А еще – табличка на кабинете не «Воронцов», а «Сериков».
Уж не поля ли маркиза Карабаса? У Шеметовой, как у хорошей охотничьей собаки, зашевелился кончик носа.
Воронцов каменно восседал за огромным столом из красного дерева – на котором, впрочем, не было бумаг, – и смотрел на вошедшую адвокатессу противника отстраненно-безжалостно. В свое время в таких случаях говорили: «Как солдат на вошь».
– Зачем пришли? – спросил он, не предложив сесть. – Я его по-любому засажу.
– Здравствуйте, – поздоровалась Ольга. – Можно я присяду?
– Можно, – буркнул Воронцов, отказываясь переходить на человеческое общение.
– Худой мир лучше доброй ссоры, – мягко начала адвокат.
– Это вы своему бандиту расскажите, – отрезал Александр Георгиевич.
– Тем не менее, любой судебный процесс – вещь обоюдоострая, – гнула свое Шеметова.
– Это чем же он грозит избитому? – наконец проявил интерес собеседник.
– Ну, прежде всего, неудовлетворением его требований, – объяснила адвокатесса.
– У-ух, – притворно выдохнул Воронцов. – А я уж испугался, что меня посадят.
– За этот эпизод – ни в коем случае, – якобы не замечая скрытой издевки, ответила Ольга. – Как же можно посадить избитого за то, что его избили? – Она с некоторым личным удовольствием произнесла слова «избитый» и «избили».
У Александра Георгиевича до сих пор вид был серо-желто-голубой и сильно помятый, хотя в итоговой справке врача достоверно констатировались лишь ушибы мягких тканей лица.
Воронцов разгневался.
– Вы поиздеваться пришли? – вызверился он. – Вызову охрану – и привет.

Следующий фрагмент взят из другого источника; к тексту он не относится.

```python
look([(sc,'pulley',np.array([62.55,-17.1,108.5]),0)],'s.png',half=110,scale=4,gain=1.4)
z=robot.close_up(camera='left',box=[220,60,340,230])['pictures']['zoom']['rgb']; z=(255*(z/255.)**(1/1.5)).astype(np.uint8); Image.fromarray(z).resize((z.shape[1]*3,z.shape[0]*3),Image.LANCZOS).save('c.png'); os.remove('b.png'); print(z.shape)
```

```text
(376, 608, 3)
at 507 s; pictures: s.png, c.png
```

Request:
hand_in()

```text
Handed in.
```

– Я и без охраны уйду, – пообещала Шеметова. – Но только после окончания разговора. Я не имею права не предупредить вас об опасности.
– Какой еще опасности?
Битюг пока гонорился, но тон сбавил и охраной больше не грозил. Значит, Шеметова поняла его психотип абсолютно правильно. Воронцов был бог и герой лишь тогда, когда полностью верил в свою безнаказанность.
– Ну, не только же вы подали заявление против Вейзера. Против вас тоже подадут. И не один. От трех человек, пострадавших от ваших действий.
– Я кого-то избил? – саркастически засмеялся постсоветский аристократ.
Ольга почувствовала, что наживка проглочена вместе с крючком.
– Ну, скажем так: совершить серьезное преступление вам не дали, – спокойно объяснила она. – А вообще, запротоколированы ваши противоправные действия в отношении трех пассажиров, включая беременную женщину, и члена экипажа.
– Тогда почему три заявления, а не четыре? – Он еще хорохорился, но блеск в глазах потерял. – Или я неправильно сложил?
– Правильно сложили, – успокоила его Шеметова. – Просто нам лишнего не надо, трех достаточно. А если вдруг не хватит, то все показания запротоколированы, побои сняты.